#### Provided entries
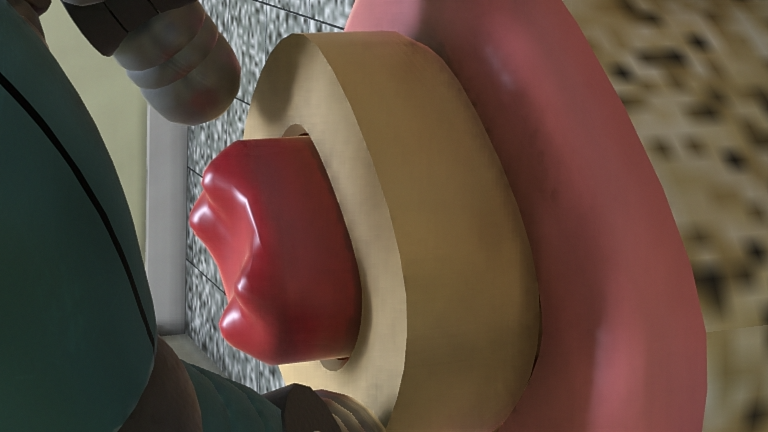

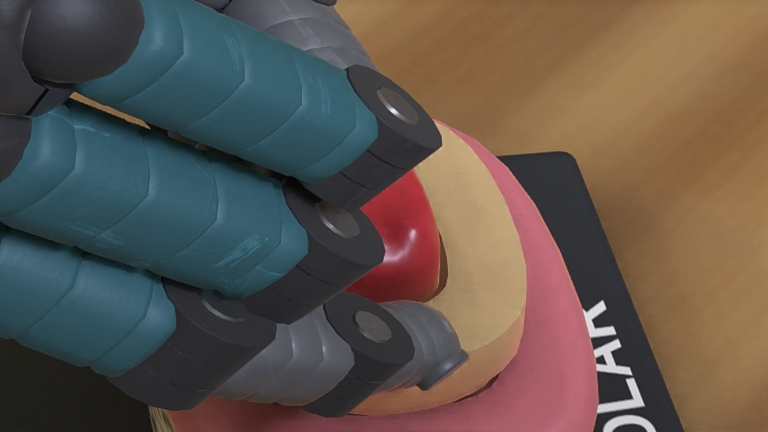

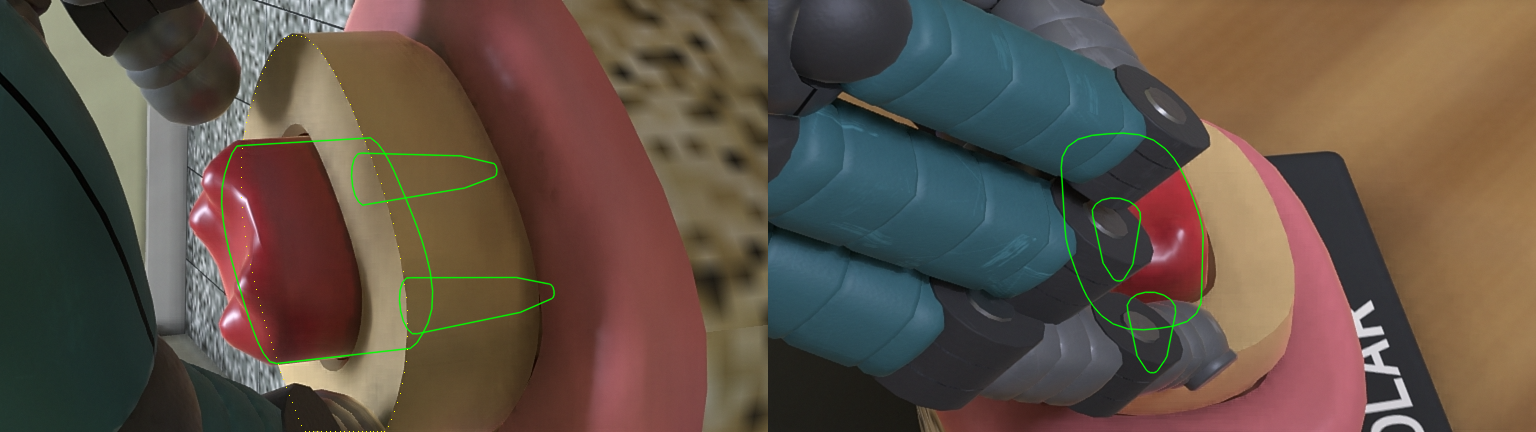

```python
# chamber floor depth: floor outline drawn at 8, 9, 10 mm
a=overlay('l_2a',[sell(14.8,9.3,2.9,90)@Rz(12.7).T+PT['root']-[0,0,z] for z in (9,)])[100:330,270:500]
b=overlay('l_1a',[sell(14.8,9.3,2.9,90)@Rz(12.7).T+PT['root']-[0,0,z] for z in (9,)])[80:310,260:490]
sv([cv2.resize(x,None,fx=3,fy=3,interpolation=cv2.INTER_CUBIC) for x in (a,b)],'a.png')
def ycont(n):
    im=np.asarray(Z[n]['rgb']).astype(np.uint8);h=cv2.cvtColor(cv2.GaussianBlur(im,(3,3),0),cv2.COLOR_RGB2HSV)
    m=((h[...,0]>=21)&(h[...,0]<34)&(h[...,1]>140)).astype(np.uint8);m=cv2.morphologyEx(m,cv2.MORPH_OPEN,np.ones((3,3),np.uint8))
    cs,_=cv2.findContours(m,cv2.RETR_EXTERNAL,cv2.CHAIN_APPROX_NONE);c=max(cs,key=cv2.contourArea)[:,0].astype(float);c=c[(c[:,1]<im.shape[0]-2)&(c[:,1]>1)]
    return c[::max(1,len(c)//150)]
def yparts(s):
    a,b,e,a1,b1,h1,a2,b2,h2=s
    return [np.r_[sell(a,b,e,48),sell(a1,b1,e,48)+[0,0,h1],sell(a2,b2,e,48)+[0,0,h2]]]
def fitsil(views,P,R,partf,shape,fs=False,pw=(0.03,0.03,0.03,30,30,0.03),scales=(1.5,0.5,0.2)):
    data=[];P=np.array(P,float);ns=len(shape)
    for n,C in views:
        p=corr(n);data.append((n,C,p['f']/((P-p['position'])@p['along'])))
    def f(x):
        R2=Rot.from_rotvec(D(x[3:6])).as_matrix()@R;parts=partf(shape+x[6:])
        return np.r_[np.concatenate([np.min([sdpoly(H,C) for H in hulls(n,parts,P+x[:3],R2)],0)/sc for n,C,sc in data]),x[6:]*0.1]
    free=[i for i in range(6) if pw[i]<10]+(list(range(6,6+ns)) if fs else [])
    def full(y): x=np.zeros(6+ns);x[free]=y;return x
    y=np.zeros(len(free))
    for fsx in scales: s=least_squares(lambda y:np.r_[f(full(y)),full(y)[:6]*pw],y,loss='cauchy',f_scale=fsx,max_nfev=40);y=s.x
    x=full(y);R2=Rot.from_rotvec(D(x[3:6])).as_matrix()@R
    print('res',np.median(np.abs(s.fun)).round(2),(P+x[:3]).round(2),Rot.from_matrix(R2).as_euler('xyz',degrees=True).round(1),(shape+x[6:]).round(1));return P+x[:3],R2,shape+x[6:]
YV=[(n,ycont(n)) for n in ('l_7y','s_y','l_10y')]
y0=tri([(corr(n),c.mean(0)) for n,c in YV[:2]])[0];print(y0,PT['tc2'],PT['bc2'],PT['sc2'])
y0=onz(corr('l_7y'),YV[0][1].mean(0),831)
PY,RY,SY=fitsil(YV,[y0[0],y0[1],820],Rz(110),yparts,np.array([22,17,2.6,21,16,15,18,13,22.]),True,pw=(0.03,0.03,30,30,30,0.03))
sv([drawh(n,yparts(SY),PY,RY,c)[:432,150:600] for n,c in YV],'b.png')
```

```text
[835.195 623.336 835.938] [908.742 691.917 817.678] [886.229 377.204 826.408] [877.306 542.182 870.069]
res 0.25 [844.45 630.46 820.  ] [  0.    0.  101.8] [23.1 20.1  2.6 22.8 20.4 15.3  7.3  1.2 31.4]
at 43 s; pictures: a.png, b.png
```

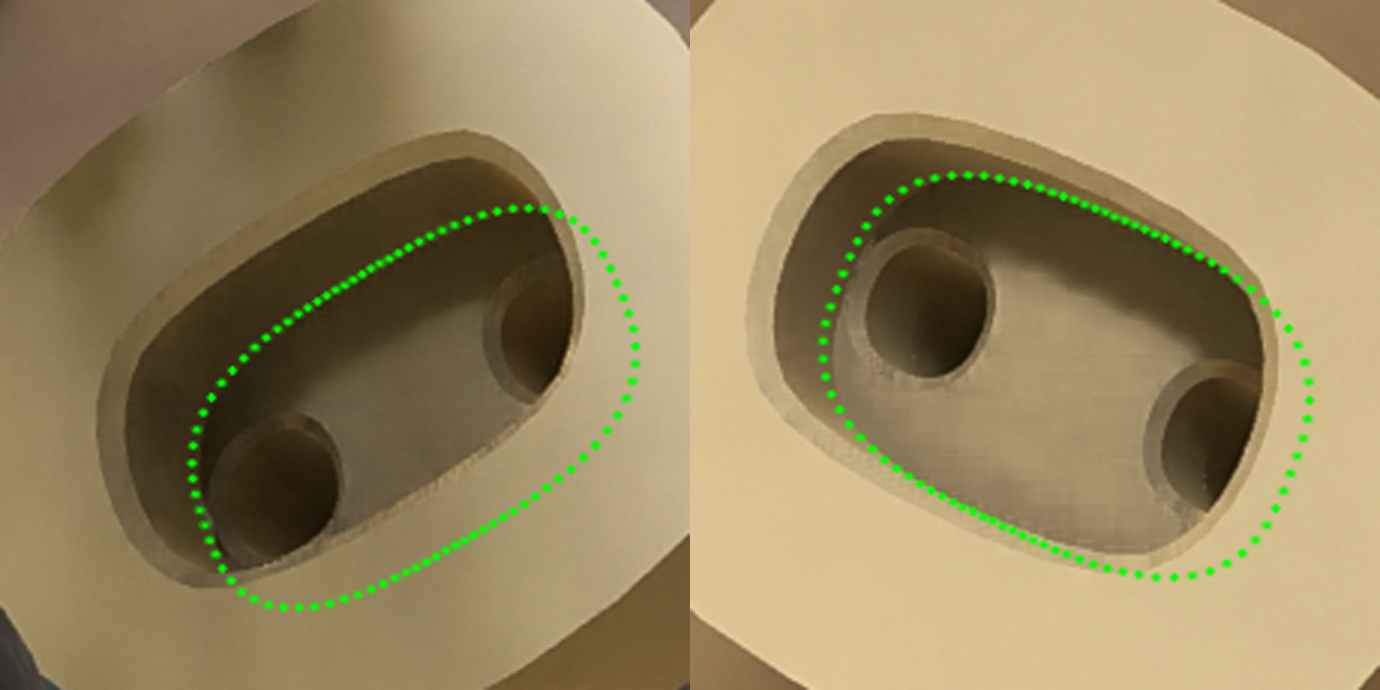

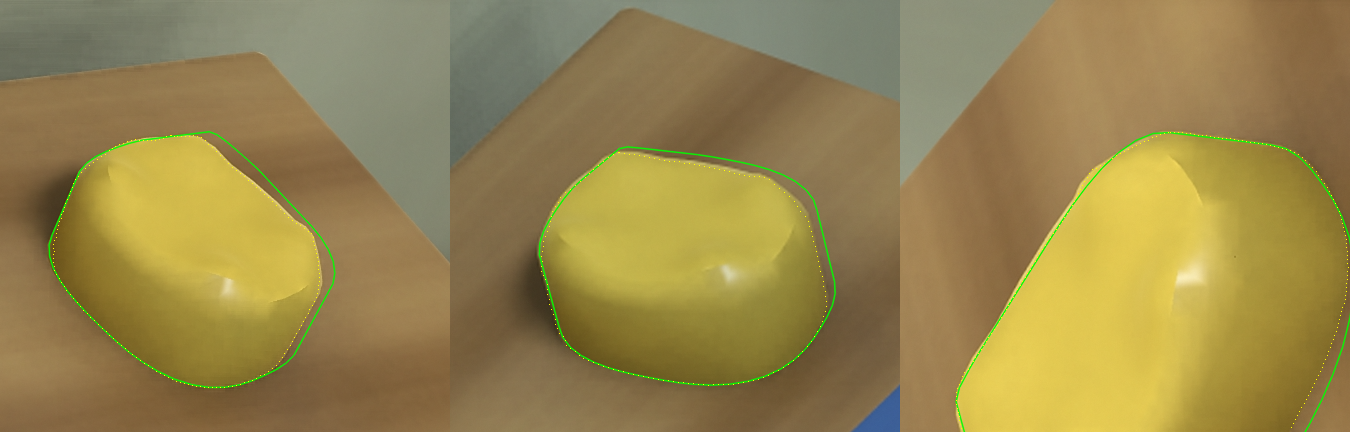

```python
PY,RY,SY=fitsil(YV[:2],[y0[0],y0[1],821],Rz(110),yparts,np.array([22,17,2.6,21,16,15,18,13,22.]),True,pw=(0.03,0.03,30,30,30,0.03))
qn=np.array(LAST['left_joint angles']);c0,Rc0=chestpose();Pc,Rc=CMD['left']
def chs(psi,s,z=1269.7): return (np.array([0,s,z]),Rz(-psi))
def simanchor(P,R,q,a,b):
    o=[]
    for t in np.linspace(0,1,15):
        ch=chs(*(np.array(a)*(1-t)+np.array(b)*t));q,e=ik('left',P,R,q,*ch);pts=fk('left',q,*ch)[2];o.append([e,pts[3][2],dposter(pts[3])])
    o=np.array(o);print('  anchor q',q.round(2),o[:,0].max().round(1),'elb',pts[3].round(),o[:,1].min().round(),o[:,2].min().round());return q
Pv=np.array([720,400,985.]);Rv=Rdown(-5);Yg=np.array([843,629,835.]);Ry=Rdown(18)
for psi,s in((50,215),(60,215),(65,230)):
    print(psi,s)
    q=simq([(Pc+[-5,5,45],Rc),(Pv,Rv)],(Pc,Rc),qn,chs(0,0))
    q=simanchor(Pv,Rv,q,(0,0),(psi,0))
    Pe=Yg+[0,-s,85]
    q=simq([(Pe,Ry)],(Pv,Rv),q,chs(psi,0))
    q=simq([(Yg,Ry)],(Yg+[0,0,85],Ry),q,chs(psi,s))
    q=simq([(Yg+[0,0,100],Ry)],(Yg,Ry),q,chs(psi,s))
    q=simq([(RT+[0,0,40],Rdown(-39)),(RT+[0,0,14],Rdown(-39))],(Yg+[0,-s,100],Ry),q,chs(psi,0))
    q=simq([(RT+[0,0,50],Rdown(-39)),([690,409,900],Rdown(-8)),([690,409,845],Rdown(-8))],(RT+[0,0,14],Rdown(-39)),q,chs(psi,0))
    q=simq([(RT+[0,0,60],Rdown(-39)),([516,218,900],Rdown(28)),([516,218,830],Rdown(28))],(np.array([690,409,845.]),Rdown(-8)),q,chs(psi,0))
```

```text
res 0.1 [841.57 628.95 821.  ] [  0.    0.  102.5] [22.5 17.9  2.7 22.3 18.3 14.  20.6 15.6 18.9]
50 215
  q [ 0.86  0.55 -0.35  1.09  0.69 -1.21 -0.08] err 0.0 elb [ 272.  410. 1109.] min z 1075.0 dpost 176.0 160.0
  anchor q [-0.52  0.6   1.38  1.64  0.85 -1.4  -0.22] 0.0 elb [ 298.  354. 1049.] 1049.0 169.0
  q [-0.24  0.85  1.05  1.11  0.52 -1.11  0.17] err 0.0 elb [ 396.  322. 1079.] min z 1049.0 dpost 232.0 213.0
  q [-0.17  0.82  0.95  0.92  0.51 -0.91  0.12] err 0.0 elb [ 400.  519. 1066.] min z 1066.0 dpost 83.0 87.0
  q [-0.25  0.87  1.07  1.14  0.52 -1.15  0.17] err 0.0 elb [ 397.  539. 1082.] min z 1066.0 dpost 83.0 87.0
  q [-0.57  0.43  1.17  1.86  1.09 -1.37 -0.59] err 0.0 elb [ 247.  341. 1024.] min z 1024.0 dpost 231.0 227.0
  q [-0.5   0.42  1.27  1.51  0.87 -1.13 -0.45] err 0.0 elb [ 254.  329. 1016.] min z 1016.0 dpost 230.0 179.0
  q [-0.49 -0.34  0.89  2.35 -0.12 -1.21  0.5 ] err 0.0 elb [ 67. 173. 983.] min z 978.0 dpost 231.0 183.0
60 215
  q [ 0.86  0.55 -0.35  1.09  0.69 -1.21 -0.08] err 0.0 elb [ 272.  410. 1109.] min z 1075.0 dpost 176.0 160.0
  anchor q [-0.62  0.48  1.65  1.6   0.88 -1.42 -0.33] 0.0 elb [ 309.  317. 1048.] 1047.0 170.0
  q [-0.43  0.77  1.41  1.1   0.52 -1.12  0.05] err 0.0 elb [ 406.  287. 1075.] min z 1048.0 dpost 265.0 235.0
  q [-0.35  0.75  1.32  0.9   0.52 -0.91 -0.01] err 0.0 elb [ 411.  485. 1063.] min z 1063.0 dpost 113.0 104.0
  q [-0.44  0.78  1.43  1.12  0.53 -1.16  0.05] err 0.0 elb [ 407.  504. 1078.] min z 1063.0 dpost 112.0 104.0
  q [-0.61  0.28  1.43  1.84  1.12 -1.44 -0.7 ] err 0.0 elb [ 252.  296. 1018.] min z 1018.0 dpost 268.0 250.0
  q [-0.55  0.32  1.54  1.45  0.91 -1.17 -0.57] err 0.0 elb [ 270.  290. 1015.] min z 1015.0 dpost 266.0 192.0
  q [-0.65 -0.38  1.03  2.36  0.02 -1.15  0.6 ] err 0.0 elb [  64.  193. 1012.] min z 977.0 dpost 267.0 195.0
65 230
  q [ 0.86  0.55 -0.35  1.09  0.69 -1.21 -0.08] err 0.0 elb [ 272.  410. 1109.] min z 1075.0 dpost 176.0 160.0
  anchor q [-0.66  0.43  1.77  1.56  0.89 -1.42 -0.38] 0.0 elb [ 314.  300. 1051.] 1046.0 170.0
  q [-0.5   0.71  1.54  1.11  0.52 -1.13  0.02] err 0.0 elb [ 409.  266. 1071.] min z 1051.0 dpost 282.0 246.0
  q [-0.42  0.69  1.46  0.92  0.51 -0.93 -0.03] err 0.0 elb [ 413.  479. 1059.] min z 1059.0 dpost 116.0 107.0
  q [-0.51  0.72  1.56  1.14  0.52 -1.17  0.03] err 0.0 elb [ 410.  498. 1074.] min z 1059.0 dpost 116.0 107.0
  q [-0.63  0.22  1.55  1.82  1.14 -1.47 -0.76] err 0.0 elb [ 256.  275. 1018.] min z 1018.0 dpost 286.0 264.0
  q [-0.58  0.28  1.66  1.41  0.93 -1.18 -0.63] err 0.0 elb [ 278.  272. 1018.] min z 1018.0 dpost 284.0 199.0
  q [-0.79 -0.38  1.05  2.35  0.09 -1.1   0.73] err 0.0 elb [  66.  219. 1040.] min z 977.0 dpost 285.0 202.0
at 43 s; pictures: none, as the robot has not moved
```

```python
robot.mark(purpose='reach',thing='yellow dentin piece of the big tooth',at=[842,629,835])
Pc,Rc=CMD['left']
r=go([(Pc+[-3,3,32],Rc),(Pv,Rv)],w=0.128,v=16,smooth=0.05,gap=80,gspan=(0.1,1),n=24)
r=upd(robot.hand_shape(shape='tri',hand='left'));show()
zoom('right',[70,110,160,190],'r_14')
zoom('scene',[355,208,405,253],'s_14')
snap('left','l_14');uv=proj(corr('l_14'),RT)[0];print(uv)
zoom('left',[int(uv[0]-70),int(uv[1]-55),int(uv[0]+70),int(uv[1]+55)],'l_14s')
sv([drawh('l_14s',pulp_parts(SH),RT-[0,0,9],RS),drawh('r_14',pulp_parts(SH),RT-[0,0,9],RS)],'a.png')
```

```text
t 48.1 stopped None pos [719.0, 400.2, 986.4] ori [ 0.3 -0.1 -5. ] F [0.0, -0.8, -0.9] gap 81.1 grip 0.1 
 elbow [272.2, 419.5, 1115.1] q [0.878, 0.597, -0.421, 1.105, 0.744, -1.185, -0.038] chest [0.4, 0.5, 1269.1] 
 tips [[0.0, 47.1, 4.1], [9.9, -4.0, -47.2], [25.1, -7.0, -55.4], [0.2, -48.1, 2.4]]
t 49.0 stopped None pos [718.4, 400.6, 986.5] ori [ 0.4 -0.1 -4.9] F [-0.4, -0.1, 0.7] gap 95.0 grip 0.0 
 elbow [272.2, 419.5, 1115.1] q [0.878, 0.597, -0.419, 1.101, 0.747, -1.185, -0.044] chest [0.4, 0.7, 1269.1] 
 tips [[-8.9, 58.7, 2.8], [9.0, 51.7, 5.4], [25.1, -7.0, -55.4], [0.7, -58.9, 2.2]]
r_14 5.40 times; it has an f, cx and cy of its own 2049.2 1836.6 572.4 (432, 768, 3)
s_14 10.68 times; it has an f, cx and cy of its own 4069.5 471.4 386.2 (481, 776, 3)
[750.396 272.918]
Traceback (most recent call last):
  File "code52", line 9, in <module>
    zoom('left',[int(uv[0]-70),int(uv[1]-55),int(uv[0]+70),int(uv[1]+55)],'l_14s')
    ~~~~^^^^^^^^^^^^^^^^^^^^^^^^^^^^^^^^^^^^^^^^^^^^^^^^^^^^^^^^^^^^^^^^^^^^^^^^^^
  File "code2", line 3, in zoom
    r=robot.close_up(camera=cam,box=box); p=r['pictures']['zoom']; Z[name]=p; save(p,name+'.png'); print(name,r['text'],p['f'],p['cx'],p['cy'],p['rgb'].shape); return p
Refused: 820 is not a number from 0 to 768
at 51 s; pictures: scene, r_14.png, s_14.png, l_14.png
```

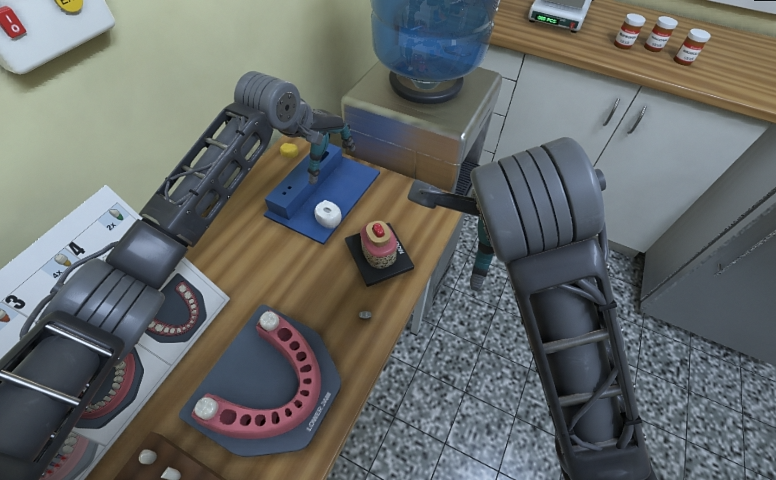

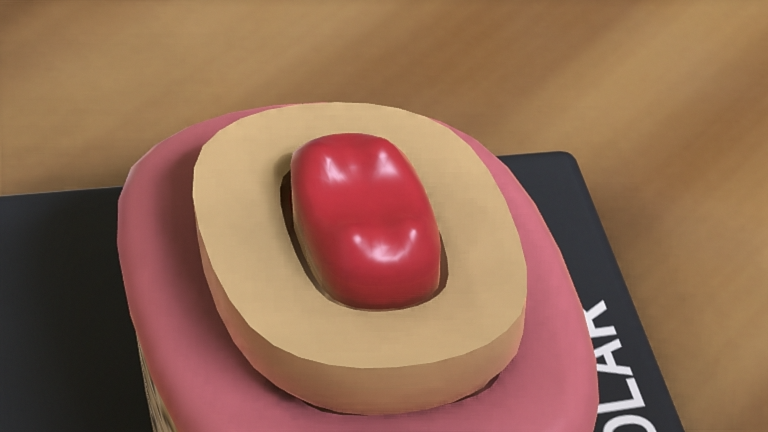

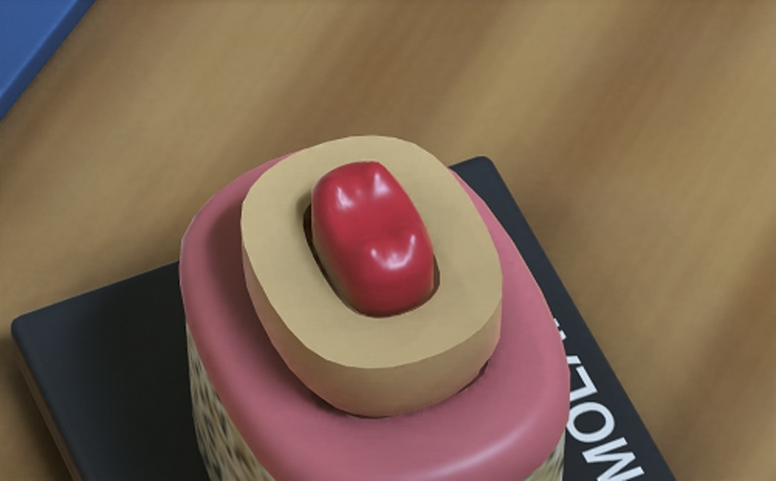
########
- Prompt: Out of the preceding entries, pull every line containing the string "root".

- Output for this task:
a=overlay('l_2a',[sell(14.8,9.3,2.9,90)@Rz(12.7).T+PT['root']-[0,0,z] for z in (9,)])[100:330,270:500]
b=overlay('l_1a',[sell(14.8,9.3,2.9,90)@Rz(12.7).T+PT['root']-[0,0,z] for z in (9,)])[80:310,260:490]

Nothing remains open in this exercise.